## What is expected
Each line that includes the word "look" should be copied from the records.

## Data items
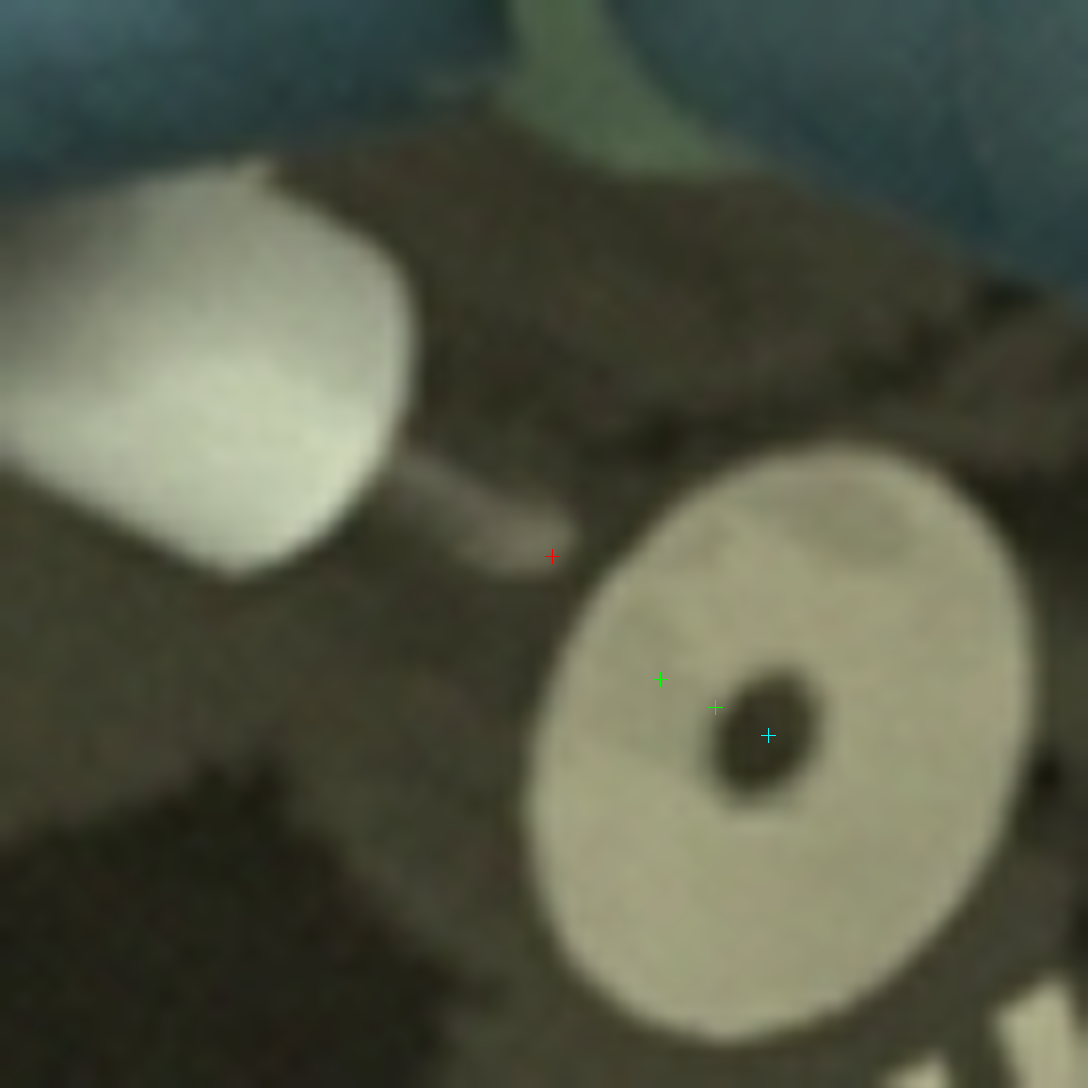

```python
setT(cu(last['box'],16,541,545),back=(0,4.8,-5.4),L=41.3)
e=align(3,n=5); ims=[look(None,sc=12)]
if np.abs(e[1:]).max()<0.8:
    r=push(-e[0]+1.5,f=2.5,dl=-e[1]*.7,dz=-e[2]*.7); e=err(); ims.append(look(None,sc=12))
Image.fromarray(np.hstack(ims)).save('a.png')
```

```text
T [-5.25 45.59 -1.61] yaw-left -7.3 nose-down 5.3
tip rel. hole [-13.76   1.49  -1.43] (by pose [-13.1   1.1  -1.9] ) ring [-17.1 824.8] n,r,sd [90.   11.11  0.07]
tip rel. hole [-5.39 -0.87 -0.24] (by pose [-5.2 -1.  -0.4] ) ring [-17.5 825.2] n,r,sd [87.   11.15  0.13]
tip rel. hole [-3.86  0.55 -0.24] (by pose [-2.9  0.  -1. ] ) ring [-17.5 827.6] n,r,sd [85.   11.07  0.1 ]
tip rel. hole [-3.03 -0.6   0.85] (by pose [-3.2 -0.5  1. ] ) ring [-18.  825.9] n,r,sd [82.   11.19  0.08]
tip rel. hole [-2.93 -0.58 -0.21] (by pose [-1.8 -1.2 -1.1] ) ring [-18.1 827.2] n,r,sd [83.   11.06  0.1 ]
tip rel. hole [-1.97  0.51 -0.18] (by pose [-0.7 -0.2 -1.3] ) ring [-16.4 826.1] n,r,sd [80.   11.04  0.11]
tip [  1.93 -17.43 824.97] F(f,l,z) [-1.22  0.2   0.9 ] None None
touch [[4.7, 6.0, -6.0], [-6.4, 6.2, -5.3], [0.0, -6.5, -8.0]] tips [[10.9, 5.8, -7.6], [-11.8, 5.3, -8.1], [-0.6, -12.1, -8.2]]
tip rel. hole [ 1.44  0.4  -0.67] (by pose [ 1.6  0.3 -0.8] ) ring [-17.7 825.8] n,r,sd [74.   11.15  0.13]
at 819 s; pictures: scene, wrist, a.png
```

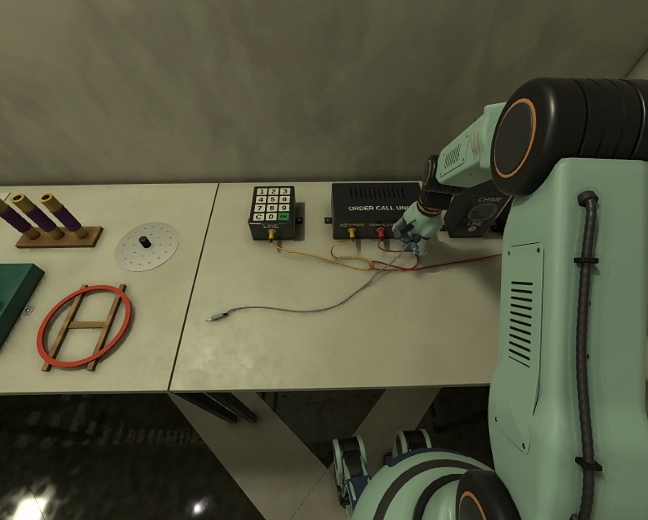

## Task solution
e=align(3,n=5); ims=[look(None,sc=12)]
    r=push(-e[0]+1.5,f=2.5,dl=-e[1]*.7,dz=-e[2]*.7); e=err(); ims.append(look(None,sc=12))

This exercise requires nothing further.